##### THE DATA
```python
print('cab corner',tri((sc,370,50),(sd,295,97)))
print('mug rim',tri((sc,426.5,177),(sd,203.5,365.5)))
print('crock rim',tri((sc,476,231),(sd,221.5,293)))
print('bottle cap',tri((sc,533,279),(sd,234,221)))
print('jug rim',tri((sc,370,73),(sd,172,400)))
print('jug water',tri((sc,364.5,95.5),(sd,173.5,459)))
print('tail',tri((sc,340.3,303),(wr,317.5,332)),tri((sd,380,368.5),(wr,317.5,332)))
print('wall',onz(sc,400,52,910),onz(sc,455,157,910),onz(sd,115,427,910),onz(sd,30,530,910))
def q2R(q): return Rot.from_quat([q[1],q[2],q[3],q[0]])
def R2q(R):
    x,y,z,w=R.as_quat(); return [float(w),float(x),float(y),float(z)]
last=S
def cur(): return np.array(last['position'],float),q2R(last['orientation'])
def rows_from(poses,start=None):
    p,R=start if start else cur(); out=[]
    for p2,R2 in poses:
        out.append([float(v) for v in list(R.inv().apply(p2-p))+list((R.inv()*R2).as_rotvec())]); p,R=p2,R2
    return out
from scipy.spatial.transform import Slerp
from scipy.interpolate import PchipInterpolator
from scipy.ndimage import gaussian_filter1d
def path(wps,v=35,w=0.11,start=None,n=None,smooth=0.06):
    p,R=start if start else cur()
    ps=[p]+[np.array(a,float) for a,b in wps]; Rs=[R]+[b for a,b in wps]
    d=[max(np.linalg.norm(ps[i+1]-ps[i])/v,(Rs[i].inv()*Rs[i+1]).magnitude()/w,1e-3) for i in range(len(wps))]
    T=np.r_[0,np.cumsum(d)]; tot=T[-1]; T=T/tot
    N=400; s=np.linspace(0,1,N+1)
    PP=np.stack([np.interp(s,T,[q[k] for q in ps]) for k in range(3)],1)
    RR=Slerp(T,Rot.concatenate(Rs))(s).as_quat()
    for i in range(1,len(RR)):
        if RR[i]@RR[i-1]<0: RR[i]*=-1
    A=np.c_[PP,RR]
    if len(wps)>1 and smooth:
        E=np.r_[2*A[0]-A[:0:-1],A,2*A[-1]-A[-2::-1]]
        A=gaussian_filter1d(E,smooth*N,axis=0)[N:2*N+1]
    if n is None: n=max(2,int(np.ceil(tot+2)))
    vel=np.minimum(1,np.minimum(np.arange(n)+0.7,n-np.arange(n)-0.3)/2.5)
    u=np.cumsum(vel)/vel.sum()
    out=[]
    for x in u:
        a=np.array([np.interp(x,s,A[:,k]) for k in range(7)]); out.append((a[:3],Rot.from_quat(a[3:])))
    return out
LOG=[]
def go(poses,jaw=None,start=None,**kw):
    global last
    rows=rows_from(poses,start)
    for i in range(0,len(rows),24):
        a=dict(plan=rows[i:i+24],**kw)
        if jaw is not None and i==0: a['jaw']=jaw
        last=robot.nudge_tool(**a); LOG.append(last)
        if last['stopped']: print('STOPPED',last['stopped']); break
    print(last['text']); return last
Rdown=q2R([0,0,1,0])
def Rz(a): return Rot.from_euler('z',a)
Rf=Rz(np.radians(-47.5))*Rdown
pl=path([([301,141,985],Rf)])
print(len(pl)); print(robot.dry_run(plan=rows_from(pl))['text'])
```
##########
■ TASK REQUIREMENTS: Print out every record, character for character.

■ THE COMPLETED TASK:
```python
print('cab corner',tri((sc,370,50),(sd,295,97)))
print('mug rim',tri((sc,426.5,177),(sd,203.5,365.5)))
print('crock rim',tri((sc,476,231),(sd,221.5,293)))
print('bottle cap',tri((sc,533,279),(sd,234,221)))
print('jug rim',tri((sc,370,73),(sd,172,400)))
print('jug water',tri((sc,364.5,95.5),(sd,173.5,459)))
print('tail',tri((sc,340.3,303),(wr,317.5,332)),tri((sd,380,368.5),(wr,317.5,332)))
print('wall',onz(sc,400,52,910),onz(sc,455,157,910),onz(sd,115,427,910),onz(sd,30,530,910))
def q2R(q): return Rot.from_quat([q[1],q[2],q[3],q[0]])
def R2q(R):
    x,y,z,w=R.as_quat(); return [float(w),float(x),float(y),float(z)]
last=S
def cur(): return np.array(last['position'],float),q2R(last['orientation'])
def rows_from(poses,start=None):
    p,R=start if start else cur(); out=[]
    for p2,R2 in poses:
        out.append([float(v) for v in list(R.inv().apply(p2-p))+list((R.inv()*R2).as_rotvec())]); p,R=p2,R2
    return out
from scipy.spatial.transform import Slerp
from scipy.interpolate import PchipInterpolator
from scipy.ndimage import gaussian_filter1d
def path(wps,v=35,w=0.11,start=None,n=None,smooth=0.06):
    p,R=start if start else cur()
    ps=[p]+[np.array(a,float) for a,b in wps]; Rs=[R]+[b for a,b in wps]
    d=[max(np.linalg.norm(ps[i+1]-ps[i])/v,(Rs[i].inv()*Rs[i+1]).magnitude()/w,1e-3) for i in range(len(wps))]
    T=np.r_[0,np.cumsum(d)]; tot=T[-1]; T=T/tot
    N=400; s=np.linspace(0,1,N+1)
    PP=np.stack([np.interp(s,T,[q[k] for q in ps]) for k in range(3)],1)
    RR=Slerp(T,Rot.concatenate(Rs))(s).as_quat()
    for i in range(1,len(RR)):
        if RR[i]@RR[i-1]<0: RR[i]*=-1
    A=np.c_[PP,RR]
    if len(wps)>1 and smooth:
        E=np.r_[2*A[0]-A[:0:-1],A,2*A[-1]-A[-2::-1]]
        A=gaussian_filter1d(E,smooth*N,axis=0)[N:2*N+1]
    if n is None: n=max(2,int(np.ceil(tot+2)))
    vel=np.minimum(1,np.minimum(np.arange(n)+0.7,n-np.arange(n)-0.3)/2.5)
    u=np.cumsum(vel)/vel.sum()
    out=[]
    for x in u:
        a=np.array([np.interp(x,s,A[:,k]) for k in range(7)]); out.append((a[:3],Rot.from_quat(a[3:])))
    return out
LOG=[]
def go(poses,jaw=None,start=None,**kw):
    global last
    rows=rows_from(poses,start)
    for i in range(0,len(rows),24):
        a=dict(plan=rows[i:i+24],**kw)
        if jaw is not None and i==0: a['jaw']=jaw
        last=robot.nudge_tool(**a); LOG.append(last)
        if last['stopped']: print('STOPPED',last['stopped']); break
    print(last['text']); return last
Rdown=q2R([0,0,1,0])
def Rz(a): return Rot.from_euler('z',a)
Rf=Rz(np.radians(-47.5))*Rdown
pl=path([([301,141,985],Rf)])
print(len(pl)); print(robot.dry_run(plan=rows_from(pl))['text'])
```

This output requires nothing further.